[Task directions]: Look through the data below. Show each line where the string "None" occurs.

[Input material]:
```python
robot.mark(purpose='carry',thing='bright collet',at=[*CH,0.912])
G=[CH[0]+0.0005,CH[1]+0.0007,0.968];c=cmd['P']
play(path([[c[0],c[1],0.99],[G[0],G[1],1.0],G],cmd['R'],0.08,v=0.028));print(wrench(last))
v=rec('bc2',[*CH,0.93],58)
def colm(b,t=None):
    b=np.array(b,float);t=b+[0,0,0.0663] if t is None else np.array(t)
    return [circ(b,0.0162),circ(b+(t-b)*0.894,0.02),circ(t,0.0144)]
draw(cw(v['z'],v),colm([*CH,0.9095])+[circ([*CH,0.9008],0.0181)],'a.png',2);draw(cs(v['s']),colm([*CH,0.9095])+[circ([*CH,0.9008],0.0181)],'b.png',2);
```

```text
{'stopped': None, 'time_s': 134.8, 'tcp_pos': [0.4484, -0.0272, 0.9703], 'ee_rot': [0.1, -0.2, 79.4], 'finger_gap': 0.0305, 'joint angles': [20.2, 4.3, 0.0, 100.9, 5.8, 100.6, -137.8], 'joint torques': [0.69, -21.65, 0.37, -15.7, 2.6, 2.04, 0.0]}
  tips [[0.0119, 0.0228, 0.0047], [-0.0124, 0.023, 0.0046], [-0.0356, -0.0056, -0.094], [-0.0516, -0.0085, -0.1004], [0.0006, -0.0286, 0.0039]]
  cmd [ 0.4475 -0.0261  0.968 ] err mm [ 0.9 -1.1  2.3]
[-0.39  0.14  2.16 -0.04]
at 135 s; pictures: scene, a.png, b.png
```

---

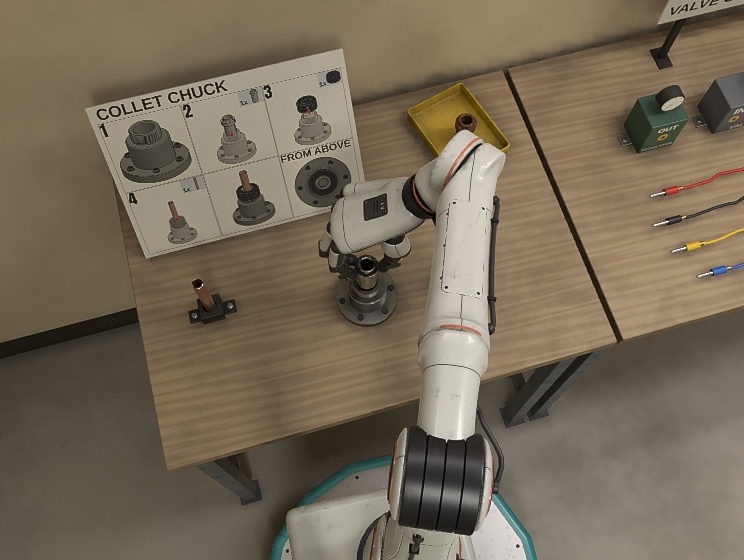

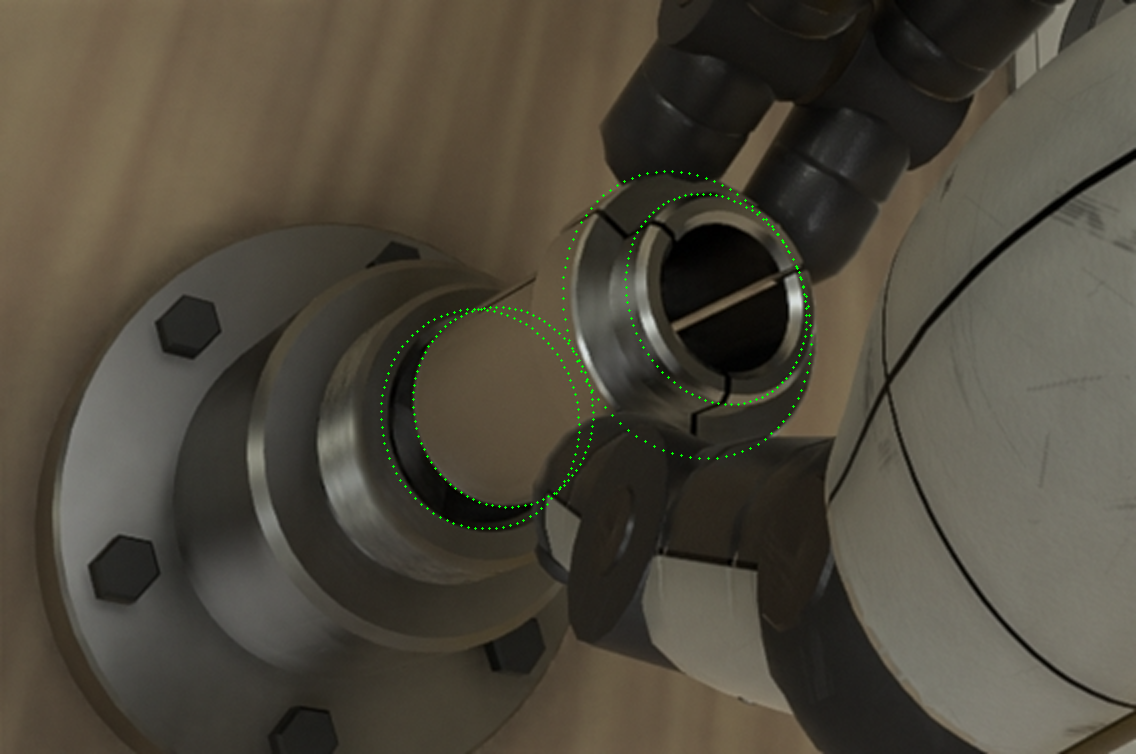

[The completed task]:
def colm(b,t=None):
    b=np.array(b,float);t=b+[0,0,0.0663] if t is None else np.array(t)
{'stopped': None, 'time_s': 134.8, 'tcp_pos': [0.4484, -0.0272, 0.9703], 'ee_rot': [0.1, -0.2, 79.4], 'finger_gap': 0.0305, 'joint angles': [20.2, 4.3, 0.0, 100.9, 5.8, 100.6, -137.8], 'joint torques': [0.69, -21.65, 0.37, -15.7, 2.6, 2.04, 0.0]}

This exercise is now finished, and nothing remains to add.